When we fall on our knees in pain and anguish about what is happening in our world, we do not importune an external all powerful god to intervene in human affairs and vanquish the evil while rewarding the good, and then sit back and expect this god to take care of us and the problem, if not now, then in the life after this life. No, we look to our own inner wisdom, tried and refined in the fires of our own experience and history. Our salvation lies not in an external divine intervention, but in our own, often divinely inspired, ability to consciously and intentionally act on behalf of ourselves, others and all of life. It is, after all, much more likely that each of us will be the target of random acts of kindness than it is that we will be the target of terrorism. It is much more likely that each of us will commit random acts of kindness than it is that we will commit acts of terror.
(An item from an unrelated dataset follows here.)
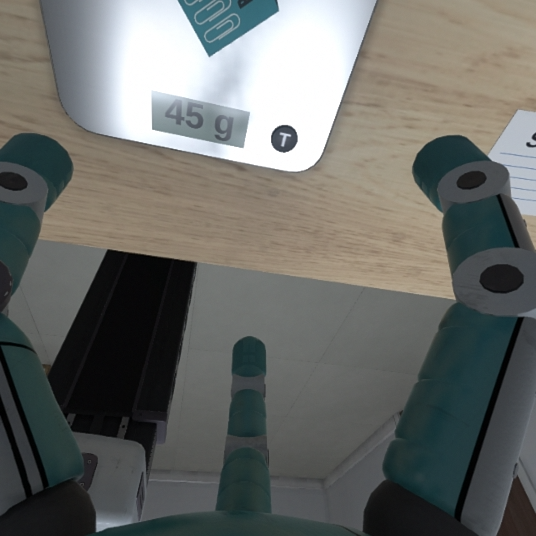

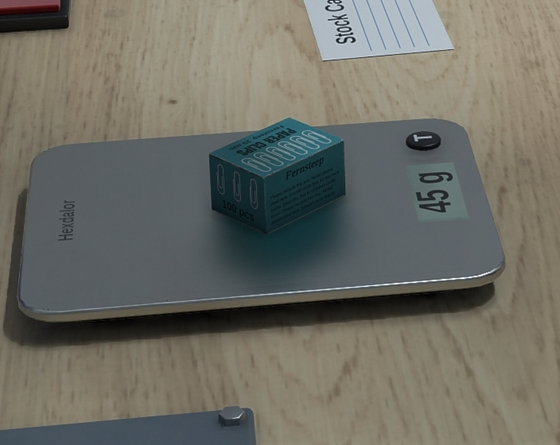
We are people of faith; a faith based on experience and deep reflection about what it means to trust humanity and the universe. We will not be led astray by the fear and curses of others – for that is the way of death. Ours is the way of life – offering and accepting the blessings of this world – not because of terrible things, but in spite of terrible things. We return evil with kindness because it is good for us and for the world to do so. We restore well-being by acting on behalf of well-being. We will continue to lead our children in the ways of responsibility and compassion – moving ever closer toward the truths written on our hearts and the goals outlined in our Unitarian Universalist principles. Human dignity. Justice and equity. World community with peace, liberty, and justice for all. Respect for all of life. These are not empty words or the utopic visions of ivory tower philosophers who do not descend to the depths of human misery. These principles ring true not because people repeat them from the pulpit and tell us they are true. These principles find a valued and lasting place with us because we have tested them in our own experience and we find them worthy of our efforts and sometimes our very lives.
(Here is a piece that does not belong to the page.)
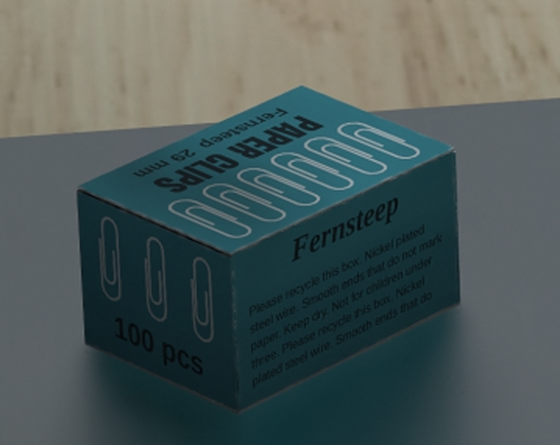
Mary Oliver reminds us that we might not know how to pray. But, we do know how to pay attention. We do know how to see the beauty and blessings that surround us on this earth we call home. She asks a single question, but the answer to that question makes all the difference. Tell me, what is it you plan to do with your one wild and precious life?

We are given but one wild and precious life. We can issue curses into the wind because of fear and distrust. Or, we can fall on our knees in gratitude for the blessings we have. My dear Spiritual Companions, set before us this day of both remembrance and hope is life and death, blessings and curses, promise and fear, confidence and cynicism. The choice is ours.

Choose Life that we and our children may live. Blessed Be. I Love You. Amen.